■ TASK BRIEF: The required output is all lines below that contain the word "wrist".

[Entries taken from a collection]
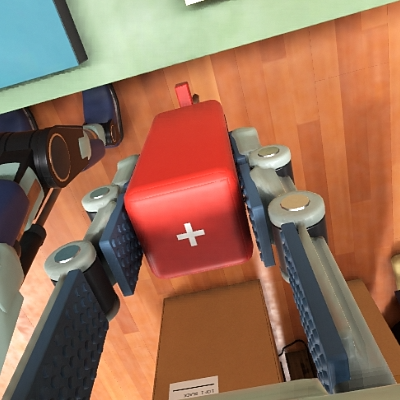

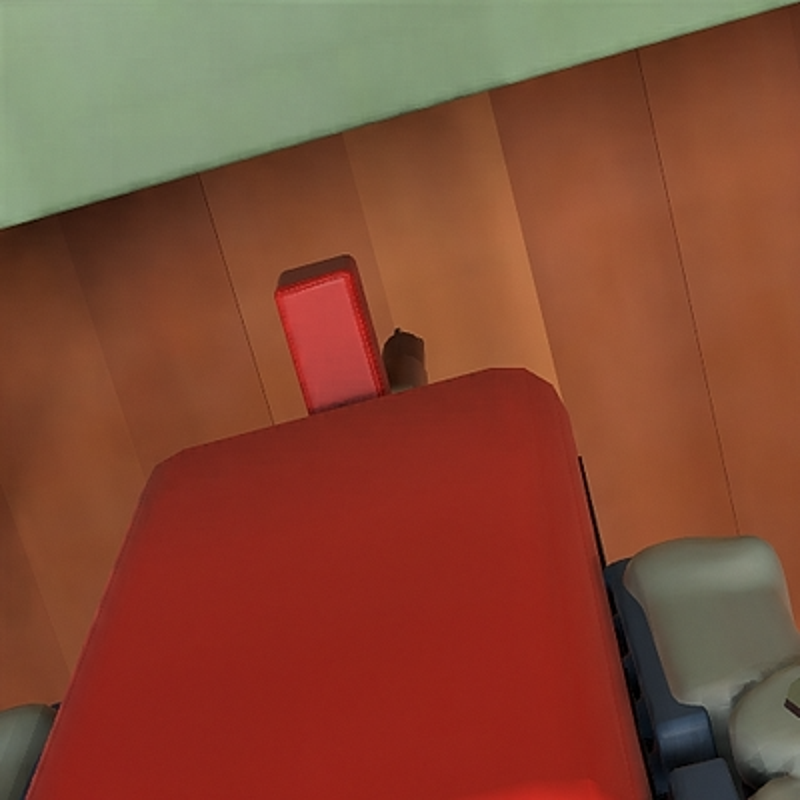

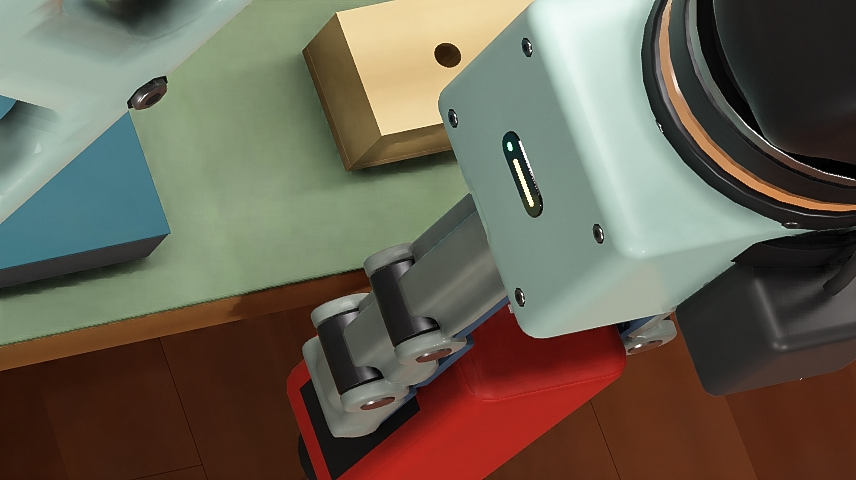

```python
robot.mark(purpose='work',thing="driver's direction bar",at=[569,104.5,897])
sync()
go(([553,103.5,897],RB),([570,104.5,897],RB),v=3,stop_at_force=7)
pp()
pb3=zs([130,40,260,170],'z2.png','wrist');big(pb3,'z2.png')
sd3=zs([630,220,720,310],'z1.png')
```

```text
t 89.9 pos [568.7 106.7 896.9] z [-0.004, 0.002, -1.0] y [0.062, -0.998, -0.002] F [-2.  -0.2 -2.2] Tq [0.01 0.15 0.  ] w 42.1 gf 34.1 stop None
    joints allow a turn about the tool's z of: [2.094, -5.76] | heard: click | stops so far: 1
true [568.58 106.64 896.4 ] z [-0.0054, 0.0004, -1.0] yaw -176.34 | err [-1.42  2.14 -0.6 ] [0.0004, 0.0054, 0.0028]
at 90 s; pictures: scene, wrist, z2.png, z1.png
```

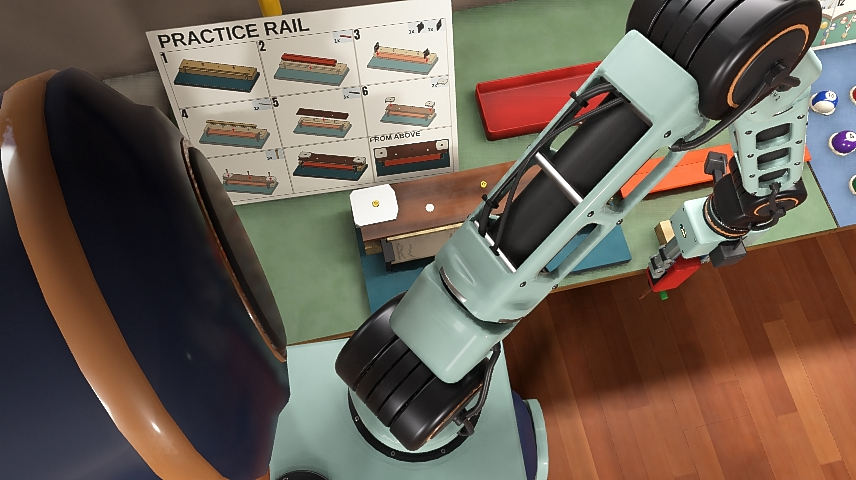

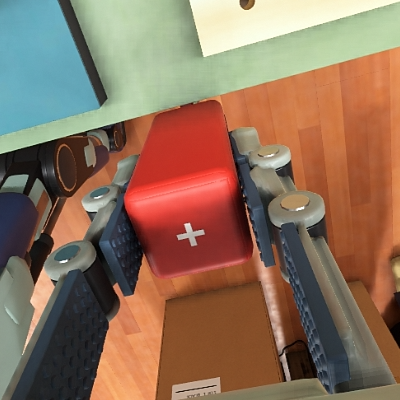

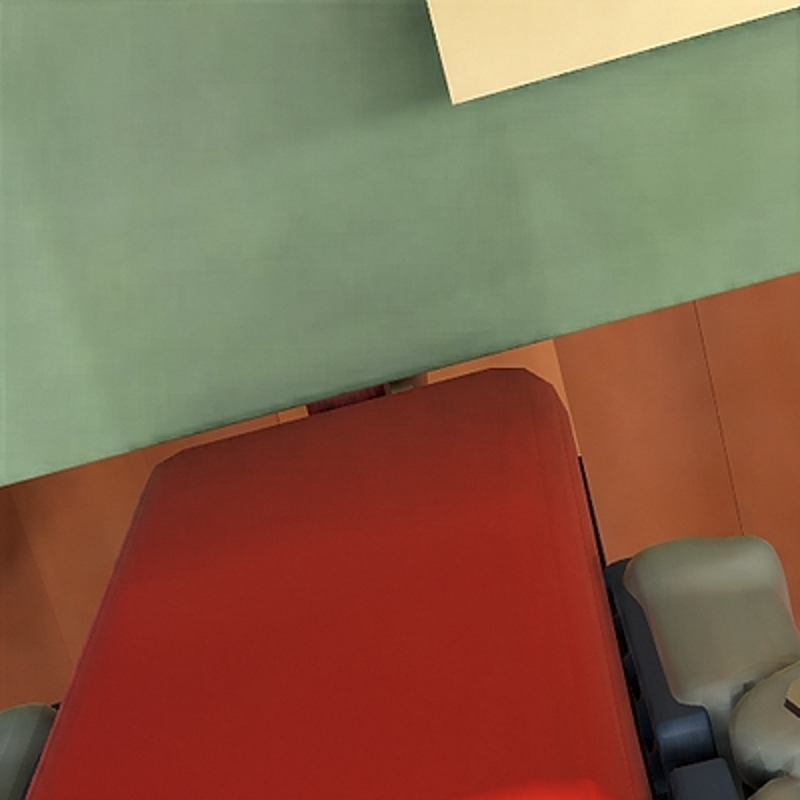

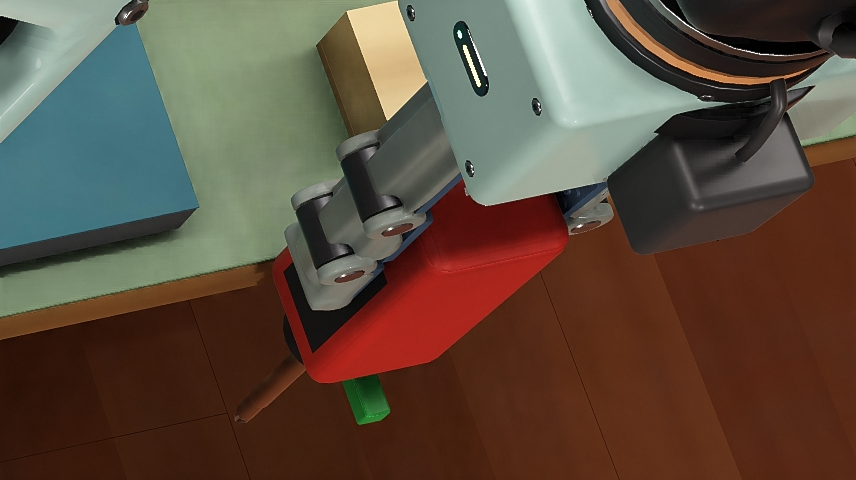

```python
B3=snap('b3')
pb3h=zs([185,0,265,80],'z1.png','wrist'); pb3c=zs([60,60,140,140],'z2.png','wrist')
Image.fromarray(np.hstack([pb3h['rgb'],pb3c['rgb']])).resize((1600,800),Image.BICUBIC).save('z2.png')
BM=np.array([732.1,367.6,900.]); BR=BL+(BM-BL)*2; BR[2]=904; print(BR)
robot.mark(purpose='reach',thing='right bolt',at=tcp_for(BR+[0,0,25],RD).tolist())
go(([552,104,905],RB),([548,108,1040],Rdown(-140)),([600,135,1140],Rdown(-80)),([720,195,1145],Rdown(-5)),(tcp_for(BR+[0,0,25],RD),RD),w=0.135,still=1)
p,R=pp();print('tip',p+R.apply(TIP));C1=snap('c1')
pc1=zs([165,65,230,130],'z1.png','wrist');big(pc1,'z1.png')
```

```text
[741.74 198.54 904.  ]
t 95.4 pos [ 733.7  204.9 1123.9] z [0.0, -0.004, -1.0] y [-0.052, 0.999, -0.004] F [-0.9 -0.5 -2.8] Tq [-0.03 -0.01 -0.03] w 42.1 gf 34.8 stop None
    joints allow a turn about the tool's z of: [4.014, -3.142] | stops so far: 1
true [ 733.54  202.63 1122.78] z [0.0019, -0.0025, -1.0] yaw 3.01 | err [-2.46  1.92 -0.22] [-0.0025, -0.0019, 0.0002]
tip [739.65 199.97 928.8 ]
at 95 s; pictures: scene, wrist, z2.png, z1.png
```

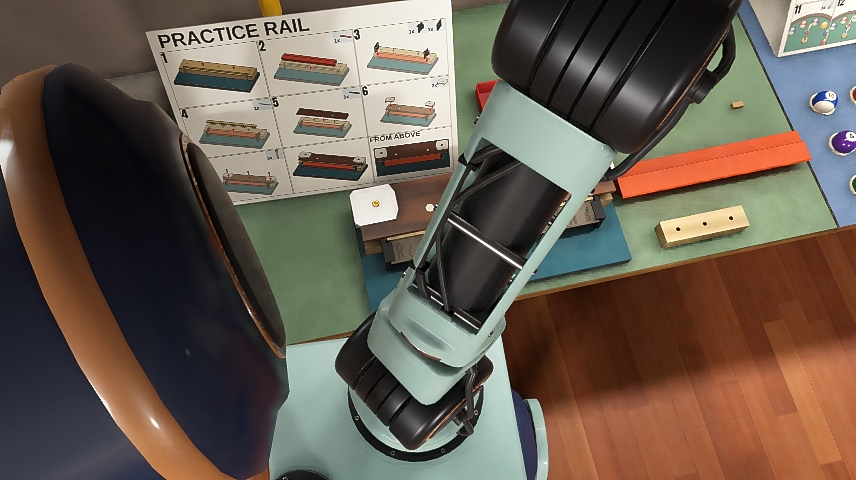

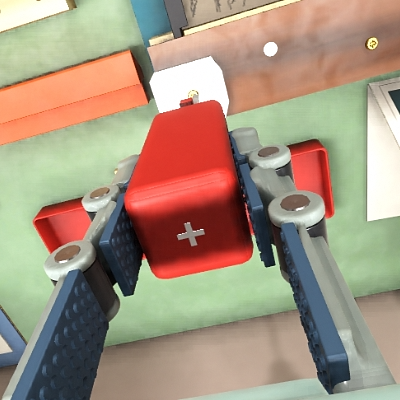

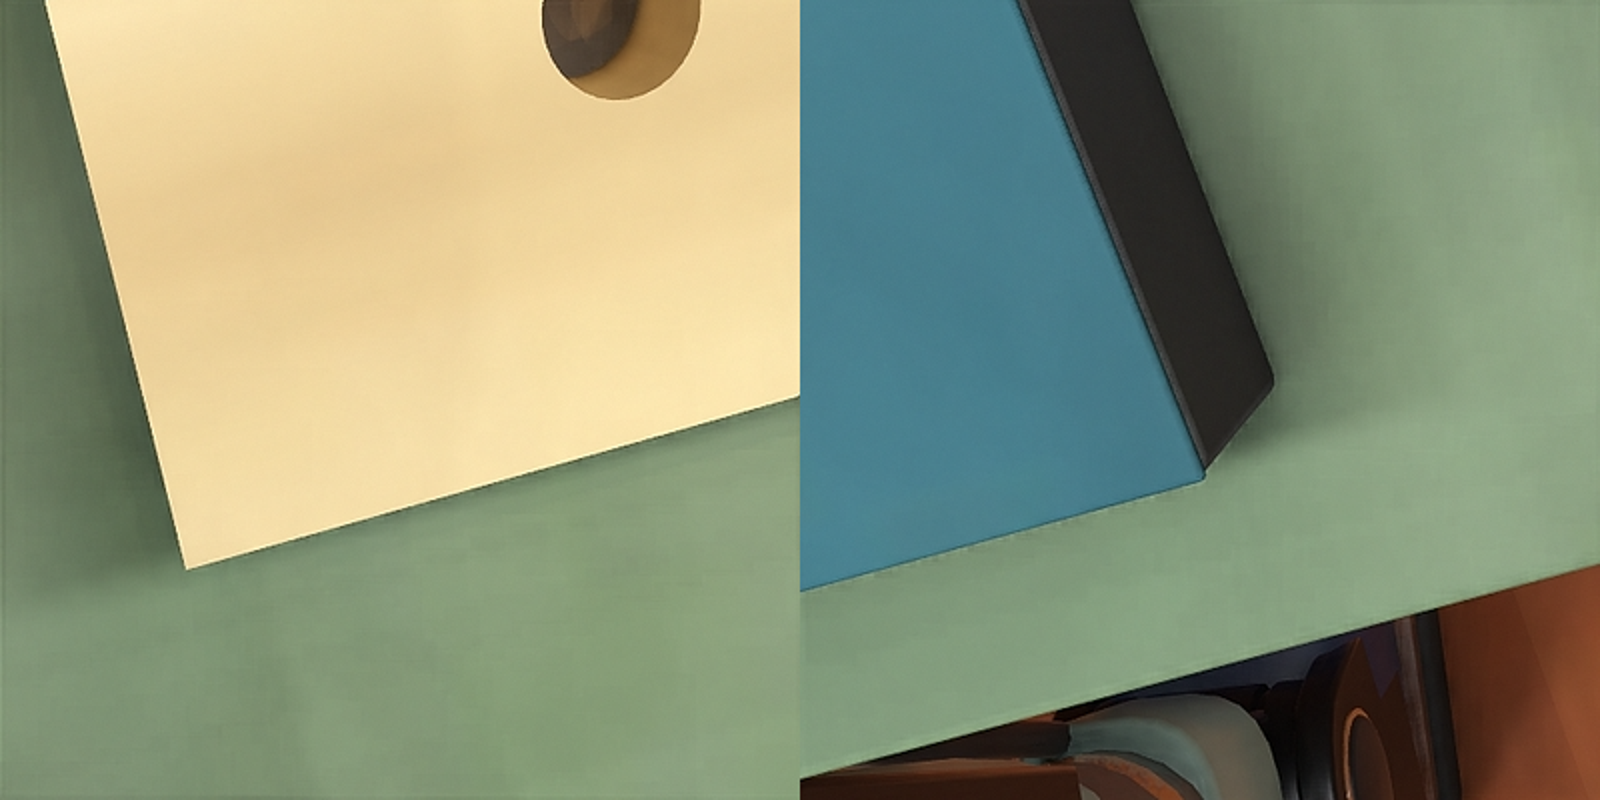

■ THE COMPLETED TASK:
pb3=zs([130,40,260,170],'z2.png','wrist');big(pb3,'z2.png')
at 90 s; pictures: scene, wrist, z2.png, z1.png
pb3h=zs([185,0,265,80],'z1.png','wrist'); pb3c=zs([60,60,140,140],'z2.png','wrist')
pc1=zs([165,65,230,130],'z1.png','wrist');big(pc1,'z1.png')
at 95 s; pictures: scene, wrist, z2.png, z1.png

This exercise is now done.